Mit gesundem Menschenverstand, der Fülle von im Internet frei zugänglichen Informationen und Misstrauen gegenüber komplizierten Produkten und allzu verlockenden Angeboten kommt man als Verbraucher zwar weit, aber wenn trotz allem Fragen offen bleiben, dann stellt sich die Frage, an wen man sich mit gutem Gefühl wenden kann. Das seit der Finanzkrise angeschlagene Vertrauen der Verbraucher in die Banken hinterlässt mehrere Baustellen, an denen derzeit gearbeitet wird.
Aufsichtsbehörde: Verbesserung der Bankberatung
Die Finanzaufsichtsbehörde BaFin verstärkt weiterhin ihre Bemühungen, die Beratung in den Banken schärfer zu kontrollieren. Dies teilte BaFin-Leiter Caspari zuletzt wieder der Welt am Sonntag mit. Besonders die Umsetzung der neuen Beratungsvorschriften wird derzeit mit einem an über 300 Banken versandten Fragebogen unter die Lupe genommen werden, mit Ergebnissen wird bis Ende April gerechnet. Die Zahl der bei der BaFin eingehenden Beschwerden von Verbrauchern, so Caspari weiter, habe sich seit 2005 verdoppelt, wobei falsche Beratung einen Großteil der Beschwerden ausmache. Caspari wollte Maßnahmen der BaFin zur Beseitigung bestehender Missstände nicht ausschließen. Details wie z.B. die Verwendung von Textbausteinen bei der Erstellung der vorgeschriebenen Protokolle sind zwischen Banken und Verbraucherschützern immer noch umstritten, auch Verbraucherschutzministerin Aigner forderte Verbesserungen. Für die Banken stellen sehr detaillierte Protokolle einen erheblichen Zusatzaufwand dar, und natürlich wollen sich die Institute gegen Klagen von Kunden absichern.
Problemfeld Beratungsprotokolle
Bei den seit Anfang des Jahres vorgeschriebenen Beratungsprotokollen findet deshalb derzeit ein Tauziehen statt. Die eigentlich als Schutz der Verbraucher bei Falschberatung gedachten Protokolle werden von den Banken missbraucht, um sich möglichst umfassend gegen Schadenersatzklagen von Verbrauchern abzusichern. Focus Money nennt beispielsweise die Praxis, anstelle des eigentlich vorgesehenen detaillierten Protokolls möglichst allgemein und breit formulierte Aussagen festzuhalten, wie etwa dass der Verbraucher über alle Risiken aufgeklärt worden sei. Auch die „Beförderung“ eines Kunden in den Status eines besonders sachkundigen Anlegers, für den keine Protokollpflicht besteht, kann von den Banken ausgenutzt werden. In diesem Fall steht der Anleger wieder mit dem Risiko alleine da, weshalb man sich nicht selbst überschätzen und zu diesem Schritt auf keinen Fall drängen lassen sollte. Auf jeden Fall führt an einer genauen Prüfung des Protokolls durch den Anleger kein Weg vorbei.

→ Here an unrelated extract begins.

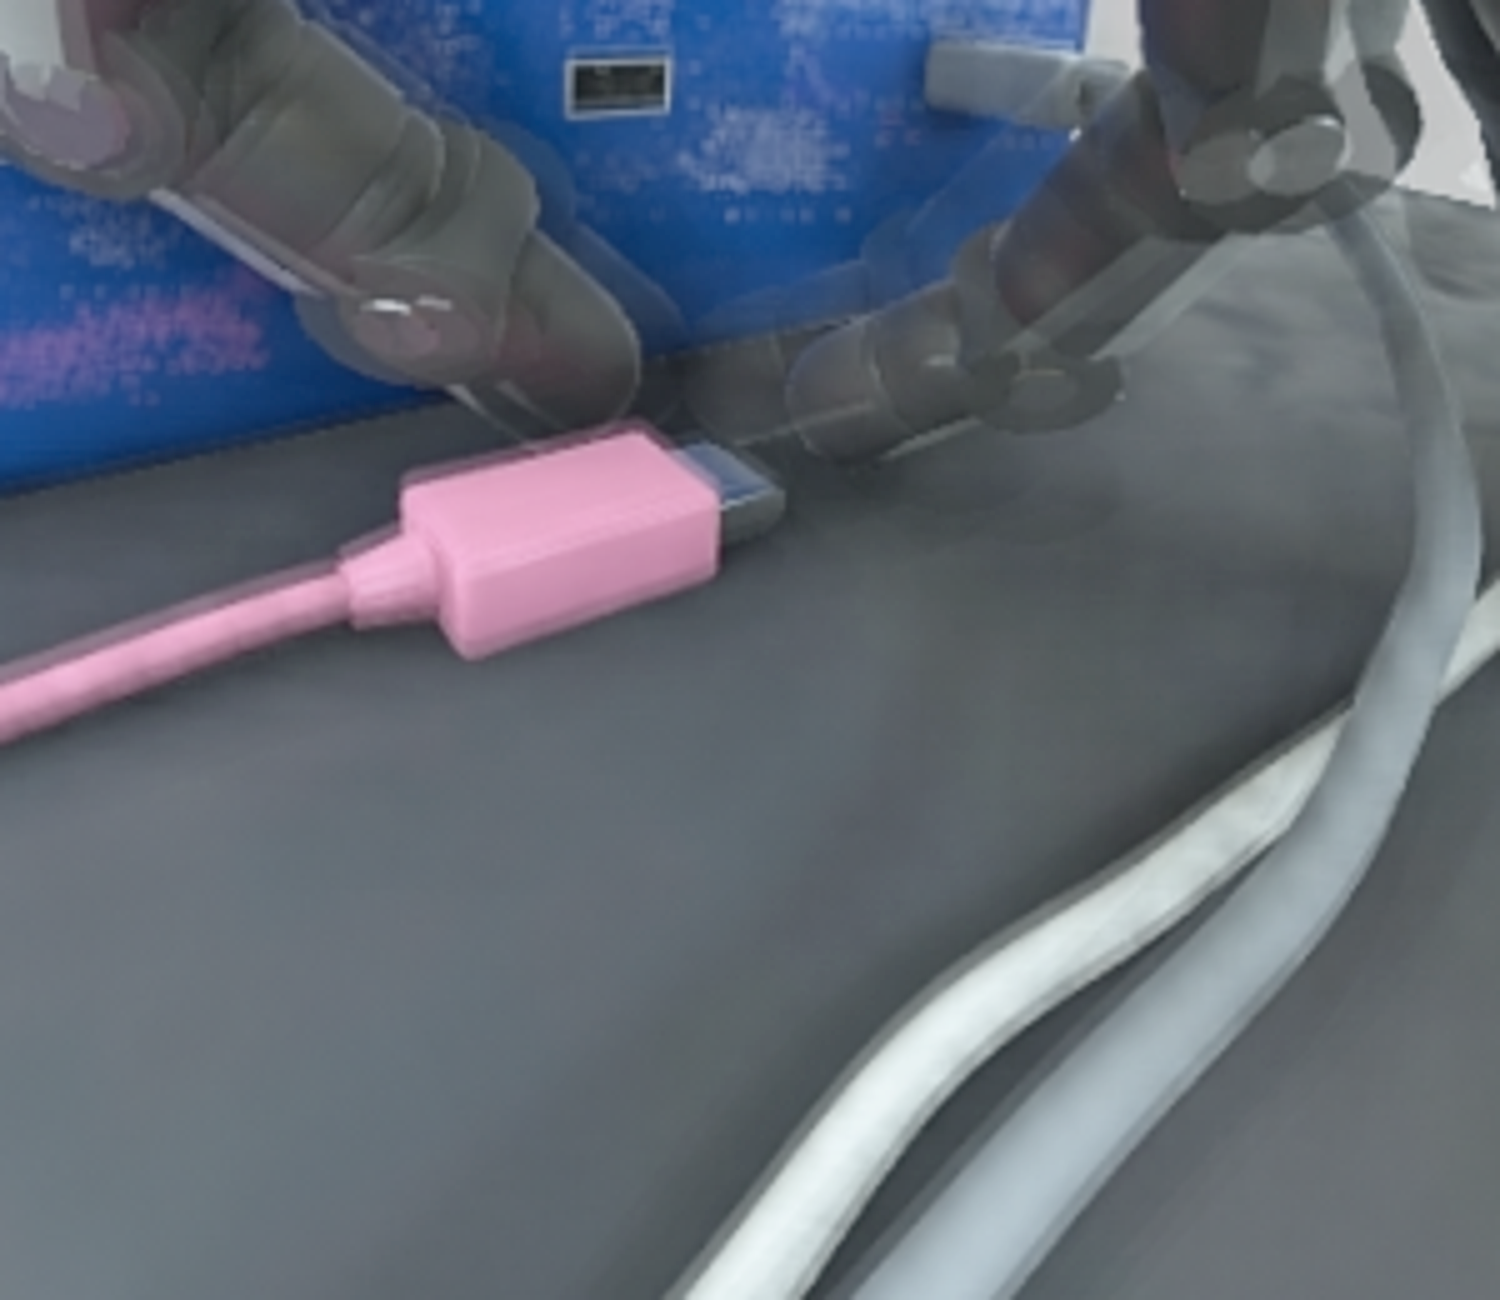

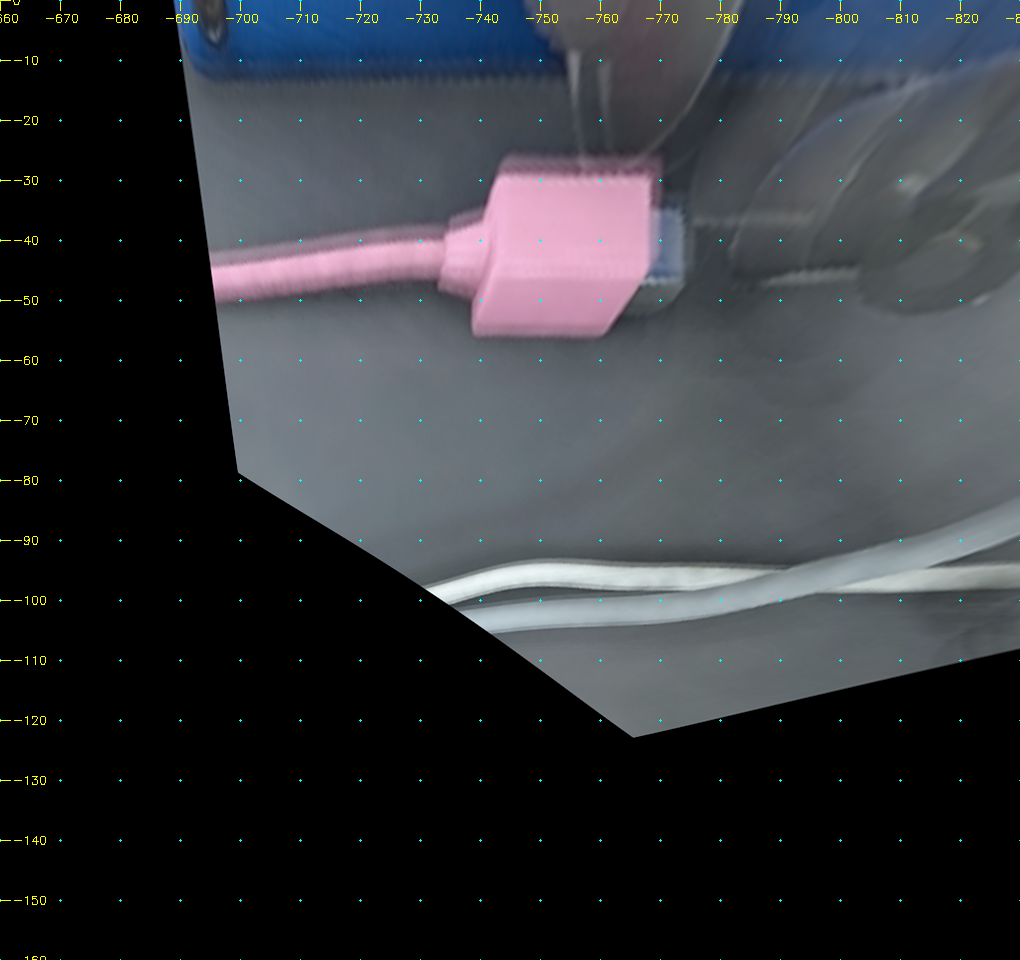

Thema Honorarberatung bleibt aktuell
Wie Fonds Professionell unter Berufung auf eine repräsentative Untersuchung des renommierten Instituts für Vorsorge und Finanzplanung GmbH und der Hochschule für Angewandte Wissenschaften Amberg–Weiden letzte Woche berichtete, sind gut zwei Drittel der Bundesbürger bereit, für unabhängige Beratung Geld auszugeben. Die Mehrheit dieser Gruppe will allerdings für ein dreistündiges Gespräch nicht mehr als 100 Euro ausgeben. Nur eine Minderheit von 15 Prozent konnte sich vorstellen, mehr zu bezahlen. Für hochqualifizierte Berater ist das ein unattraktiver Stundensatz, so dass die Mehrheit der Verbraucher also entweder Abstriche bei der Beratungsqualität wird in Kauf nehmen müssen. Sollten die von Verbraucherschützern geforderten Mindestqualifikationen für Berater eingeführt werden, so dürften viele Verbraucher gar keinen Berater zum gewünschten Preis finden wird. Die Zukunft der Honorarberatung, und die der Kundenberatung in Finanzfragen allgemein, bleibt vorerst nicht frei von Fragezeichen.